1,4 Millionen Menschen brauchen Hilfe

Viele kleine Brücken der Region sind zusammengebrochen, die Straßen unpassierbar. Ein Korrespondent der Agentur AFP berichtete, dass es am Mittwoch endlich vier Lastwagen des Welternährungsprogramms (WFP) und anderer Organisationen in die besonders betroffenen Städte Port-Salut und Roche-à-Bateau geschafft hatten. Damit haben nach fast einer Woche die ersten größeren Lebensmittellieferungen den stark verwüsteten Südwesten Haitis erreicht. Die Bohnenernte stand in diesen Wochen an. 80 Prozent der Pflanzungen sind jetzt zerstört. Der Preis für ein Pfund Bohnen, einem Grundnahrungsmittel im Armenhaus Lateinamerikas, hat sich auf den Märkten bereits um 50 Prozent erhöht.
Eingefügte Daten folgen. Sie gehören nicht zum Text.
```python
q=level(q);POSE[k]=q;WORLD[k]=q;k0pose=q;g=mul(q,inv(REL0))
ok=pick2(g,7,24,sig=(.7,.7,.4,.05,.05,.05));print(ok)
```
Zahlreiche kleine Brücken sind zusammengebrochen, die Straßen unpassierbar

Die Berichte aus der Katastrophenregion sind mehr als besorgniserregend, urteilt das UN-Büro für humanitäre Hilfe (OCHA) in einer ersten Schadensbilanz. 2,1 Millionen Menschen sind in Haiti von dem Sturm betroffen, mindestens 1,4 Millionen Menschen brauchen Hilfe.

„Einige Städte und Dörfer sind fast von der Landkarte gefegt worden. Felder und Essensreserven wurden zerstört. Mindestens 300 Schulen wurden beschädigt“, bilanzierte UN-Generalsekretär Ban Ki Moon. Nach Einschätzung von OCHA vor Ort werden fast 110 Millionen Euro benötigt, um rund 750.000 Menschen, die die Hilfe am dringendsten brauchen würden, in den nächsten drei Monaten zu versorgen. Aber lediglich 20 Prozent habe die UN aus den Mitgliedsstaaten zugesagt bekommen.

Viele Cholera-Erkrankte

Die wirkliche Anzahl der Toten ist noch nicht bekannt. Nach Angaben der haitianischen Zivilschutzbehörde in Port-au-Prince wurden offiziell 473 Tote und Dutzende Personen als „verschwunden“ registriert. Dem widerspricht das haitianisch-karibische Nachrichtennetzwerk HCNN. Es beziffert die Zahl der Toten nach einer eigenen Umfrage bei Bürgermeistern auf über 1.300.

Die Zahl dürfte sich in den nächsten Wochen durch die zahlreichen Cholera-Erkrankten noch erhöhen. Bei den Überschwemmungen wurden auch die Latrinen und Friedhöfe überflutet. Leichen und Tierkadaver treiben in den Flüssen. Da kein oder kaum sauberes Trinkwasser vorhanden ist, nutzen die Menschen kontaminiertes Wasser aus den Flüssen und Zisternen zum Kochen. HCNN berichtet mit Bezug auf offizielle Quellen vor Ort bereits von mindestens 160 Cholera-Tote in dem Katastrophengebiet. Die Weltgesundheitsorganisation (WHO) hat eine Million Impfdosen gegen Cholera in das zerstörte Gebiet geschickt.

Eigentlich hätten am Tag nach dem Hurrikan in Haiti Präsidentschaftswahlen stattfinden sollen. Doch der Urnengang musste abgesagt werden. Ein neuer Termin soll am Freitag bekannt gegeben werden.